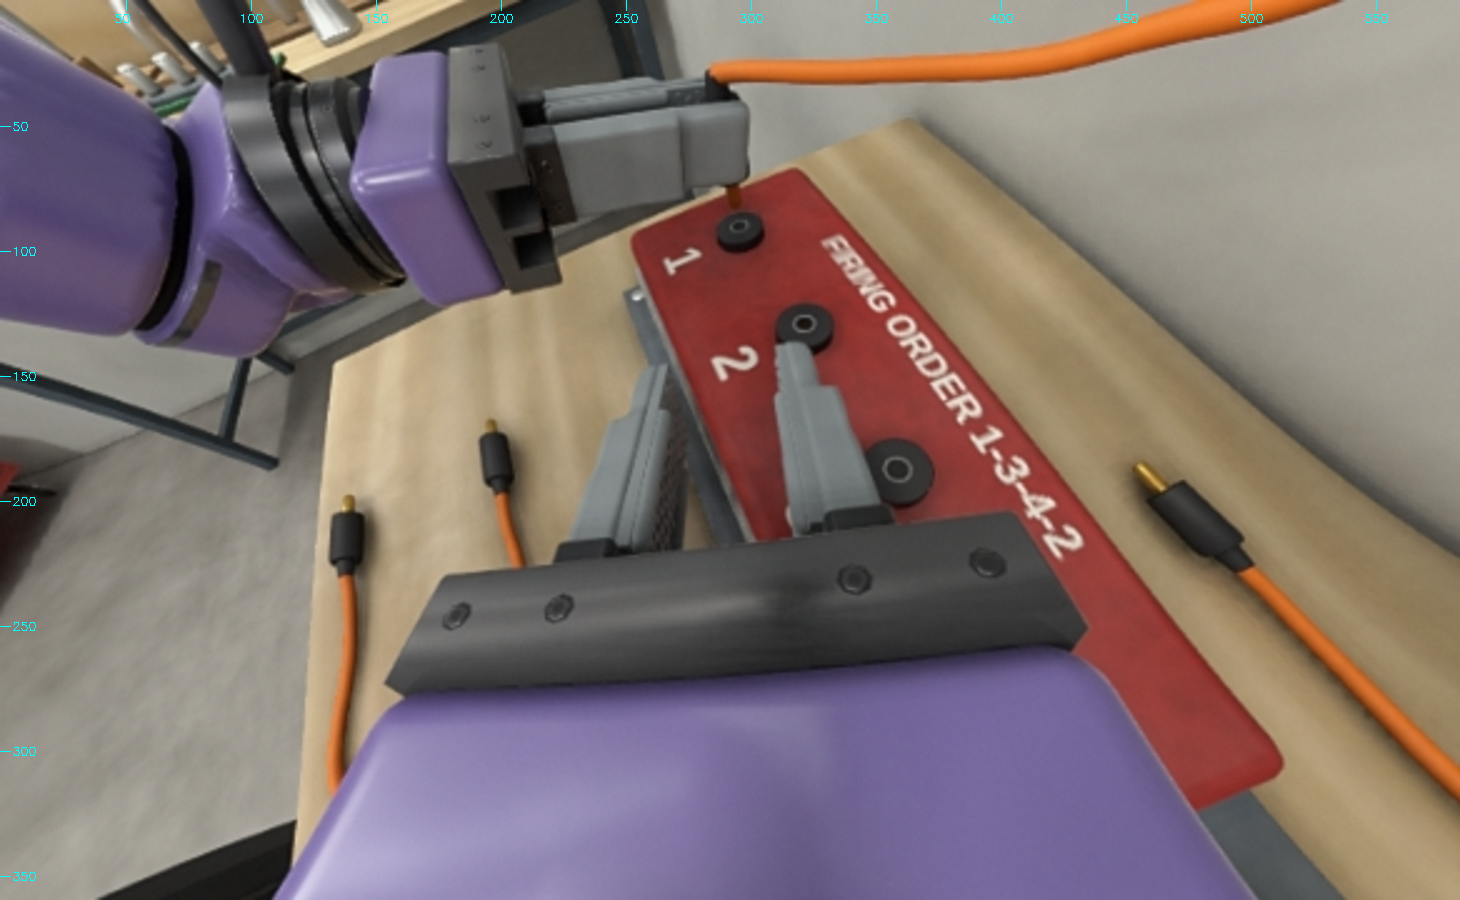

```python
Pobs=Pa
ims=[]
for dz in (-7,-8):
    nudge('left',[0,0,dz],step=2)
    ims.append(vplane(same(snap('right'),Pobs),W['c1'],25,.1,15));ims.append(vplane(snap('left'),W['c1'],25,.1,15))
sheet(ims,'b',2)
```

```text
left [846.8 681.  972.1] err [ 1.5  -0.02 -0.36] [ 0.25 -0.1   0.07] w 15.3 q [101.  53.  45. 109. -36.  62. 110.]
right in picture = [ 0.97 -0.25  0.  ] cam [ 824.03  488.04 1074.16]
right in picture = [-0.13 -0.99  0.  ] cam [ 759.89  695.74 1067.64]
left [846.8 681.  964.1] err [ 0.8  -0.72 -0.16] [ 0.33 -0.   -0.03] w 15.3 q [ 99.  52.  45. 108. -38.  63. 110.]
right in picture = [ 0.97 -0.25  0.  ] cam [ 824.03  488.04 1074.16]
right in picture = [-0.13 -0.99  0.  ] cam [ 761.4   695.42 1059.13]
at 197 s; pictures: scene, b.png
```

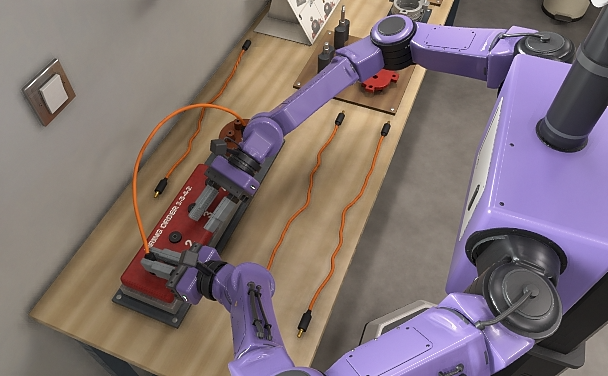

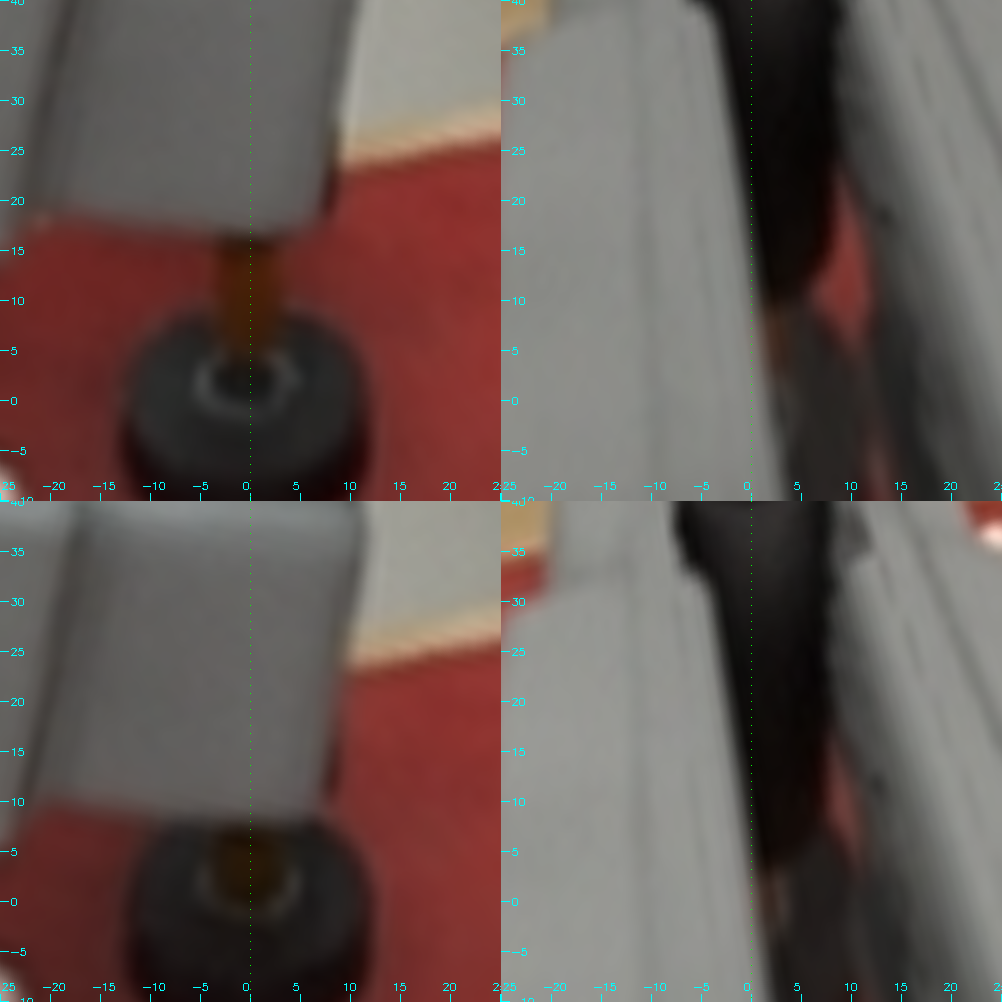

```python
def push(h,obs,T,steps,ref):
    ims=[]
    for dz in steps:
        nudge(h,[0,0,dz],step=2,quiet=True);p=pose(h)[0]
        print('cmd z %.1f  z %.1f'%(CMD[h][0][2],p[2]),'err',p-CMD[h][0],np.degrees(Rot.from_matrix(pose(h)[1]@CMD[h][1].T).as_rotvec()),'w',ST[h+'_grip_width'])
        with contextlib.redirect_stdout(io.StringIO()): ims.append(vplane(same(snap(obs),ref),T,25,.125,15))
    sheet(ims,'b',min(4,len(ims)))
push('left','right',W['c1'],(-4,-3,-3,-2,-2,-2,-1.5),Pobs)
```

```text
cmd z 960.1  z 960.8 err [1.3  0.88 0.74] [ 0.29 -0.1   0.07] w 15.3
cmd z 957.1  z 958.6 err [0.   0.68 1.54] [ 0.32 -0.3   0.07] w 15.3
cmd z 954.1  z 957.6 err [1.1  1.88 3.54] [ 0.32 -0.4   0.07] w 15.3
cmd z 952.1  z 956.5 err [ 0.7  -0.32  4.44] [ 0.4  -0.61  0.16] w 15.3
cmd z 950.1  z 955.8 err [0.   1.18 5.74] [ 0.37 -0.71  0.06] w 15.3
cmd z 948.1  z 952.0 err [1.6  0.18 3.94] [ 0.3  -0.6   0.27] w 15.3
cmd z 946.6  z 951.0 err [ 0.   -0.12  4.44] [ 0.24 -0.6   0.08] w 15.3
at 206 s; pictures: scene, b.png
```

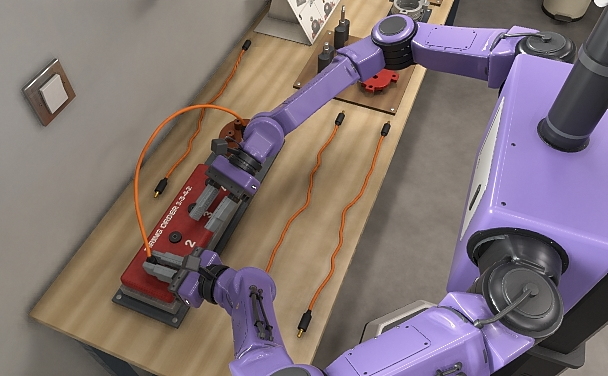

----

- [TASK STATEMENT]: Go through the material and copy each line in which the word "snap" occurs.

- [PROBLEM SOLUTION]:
    ims.append(vplane(same(snap('right'),Pobs),W['c1'],25,.1,15));ims.append(vplane(snap('left'),W['c1'],25,.1,15))
        with contextlib.redirect_stdout(io.StringIO()): ims.append(vplane(same(snap(obs),ref),T,25,.125,15))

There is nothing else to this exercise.